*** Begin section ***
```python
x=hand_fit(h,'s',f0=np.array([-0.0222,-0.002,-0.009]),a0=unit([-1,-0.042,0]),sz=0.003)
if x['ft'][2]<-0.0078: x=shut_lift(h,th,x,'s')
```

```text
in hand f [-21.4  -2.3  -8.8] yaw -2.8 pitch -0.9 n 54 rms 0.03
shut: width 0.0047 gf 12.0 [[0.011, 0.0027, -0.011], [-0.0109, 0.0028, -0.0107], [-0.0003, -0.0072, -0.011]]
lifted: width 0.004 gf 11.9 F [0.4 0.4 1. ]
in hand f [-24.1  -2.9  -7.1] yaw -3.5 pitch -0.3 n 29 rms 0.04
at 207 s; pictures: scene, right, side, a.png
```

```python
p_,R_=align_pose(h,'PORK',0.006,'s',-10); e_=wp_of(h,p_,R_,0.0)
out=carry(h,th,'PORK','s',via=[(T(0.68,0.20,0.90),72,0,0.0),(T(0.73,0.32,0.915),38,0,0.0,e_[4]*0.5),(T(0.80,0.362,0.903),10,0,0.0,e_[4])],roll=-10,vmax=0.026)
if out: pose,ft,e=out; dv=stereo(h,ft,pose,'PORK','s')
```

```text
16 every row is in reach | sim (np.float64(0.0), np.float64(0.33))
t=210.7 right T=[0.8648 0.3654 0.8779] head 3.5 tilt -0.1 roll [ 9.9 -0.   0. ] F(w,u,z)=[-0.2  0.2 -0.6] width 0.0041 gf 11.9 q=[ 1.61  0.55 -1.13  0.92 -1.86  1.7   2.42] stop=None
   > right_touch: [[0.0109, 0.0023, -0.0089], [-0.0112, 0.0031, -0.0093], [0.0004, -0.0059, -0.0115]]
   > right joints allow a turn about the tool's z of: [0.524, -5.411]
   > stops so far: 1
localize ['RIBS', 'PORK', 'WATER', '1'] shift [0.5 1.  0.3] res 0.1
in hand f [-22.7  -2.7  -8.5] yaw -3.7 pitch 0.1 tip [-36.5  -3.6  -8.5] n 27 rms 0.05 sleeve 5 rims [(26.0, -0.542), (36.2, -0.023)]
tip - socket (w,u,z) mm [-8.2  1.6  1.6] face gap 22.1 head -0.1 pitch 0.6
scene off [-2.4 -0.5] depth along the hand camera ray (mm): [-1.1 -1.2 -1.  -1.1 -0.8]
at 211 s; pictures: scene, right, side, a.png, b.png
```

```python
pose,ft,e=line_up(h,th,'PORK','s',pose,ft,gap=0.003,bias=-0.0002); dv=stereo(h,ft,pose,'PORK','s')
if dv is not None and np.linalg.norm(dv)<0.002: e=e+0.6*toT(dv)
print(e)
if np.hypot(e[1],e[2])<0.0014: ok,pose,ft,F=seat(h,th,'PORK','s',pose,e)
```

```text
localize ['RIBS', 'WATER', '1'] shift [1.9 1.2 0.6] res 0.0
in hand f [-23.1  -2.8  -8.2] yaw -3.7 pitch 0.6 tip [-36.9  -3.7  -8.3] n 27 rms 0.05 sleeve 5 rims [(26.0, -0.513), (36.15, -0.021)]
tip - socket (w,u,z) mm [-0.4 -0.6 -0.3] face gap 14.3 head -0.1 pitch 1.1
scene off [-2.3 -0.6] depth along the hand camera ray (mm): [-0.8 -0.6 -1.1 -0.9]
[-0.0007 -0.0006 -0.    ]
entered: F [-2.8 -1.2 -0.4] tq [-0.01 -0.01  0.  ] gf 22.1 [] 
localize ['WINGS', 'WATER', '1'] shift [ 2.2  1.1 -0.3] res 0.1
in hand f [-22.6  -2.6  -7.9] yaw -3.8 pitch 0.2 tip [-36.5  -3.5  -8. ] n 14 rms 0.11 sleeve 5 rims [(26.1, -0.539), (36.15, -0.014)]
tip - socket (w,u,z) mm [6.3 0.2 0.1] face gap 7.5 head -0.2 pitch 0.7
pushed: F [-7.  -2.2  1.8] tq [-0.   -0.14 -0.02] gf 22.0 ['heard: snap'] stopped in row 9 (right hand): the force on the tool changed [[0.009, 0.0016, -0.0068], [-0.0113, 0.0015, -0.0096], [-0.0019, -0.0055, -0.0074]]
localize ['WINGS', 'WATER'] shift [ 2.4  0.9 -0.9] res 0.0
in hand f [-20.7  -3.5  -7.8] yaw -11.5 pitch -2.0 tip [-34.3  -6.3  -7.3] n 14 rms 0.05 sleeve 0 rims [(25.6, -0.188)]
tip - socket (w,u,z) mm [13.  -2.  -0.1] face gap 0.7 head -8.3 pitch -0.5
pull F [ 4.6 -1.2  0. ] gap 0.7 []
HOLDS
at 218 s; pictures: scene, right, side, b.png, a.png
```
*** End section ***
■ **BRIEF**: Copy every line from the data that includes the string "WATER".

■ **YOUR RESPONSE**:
localize ['RIBS', 'PORK', 'WATER', '1'] shift [0.5 1.  0.3] res 0.1
localize ['RIBS', 'WATER', '1'] shift [1.9 1.2 0.6] res 0.0
localize ['WINGS', 'WATER', '1'] shift [ 2.2  1.1 -0.3] res 0.1
localize ['WINGS', 'WATER'] shift [ 2.4  0.9 -0.9] res 0.0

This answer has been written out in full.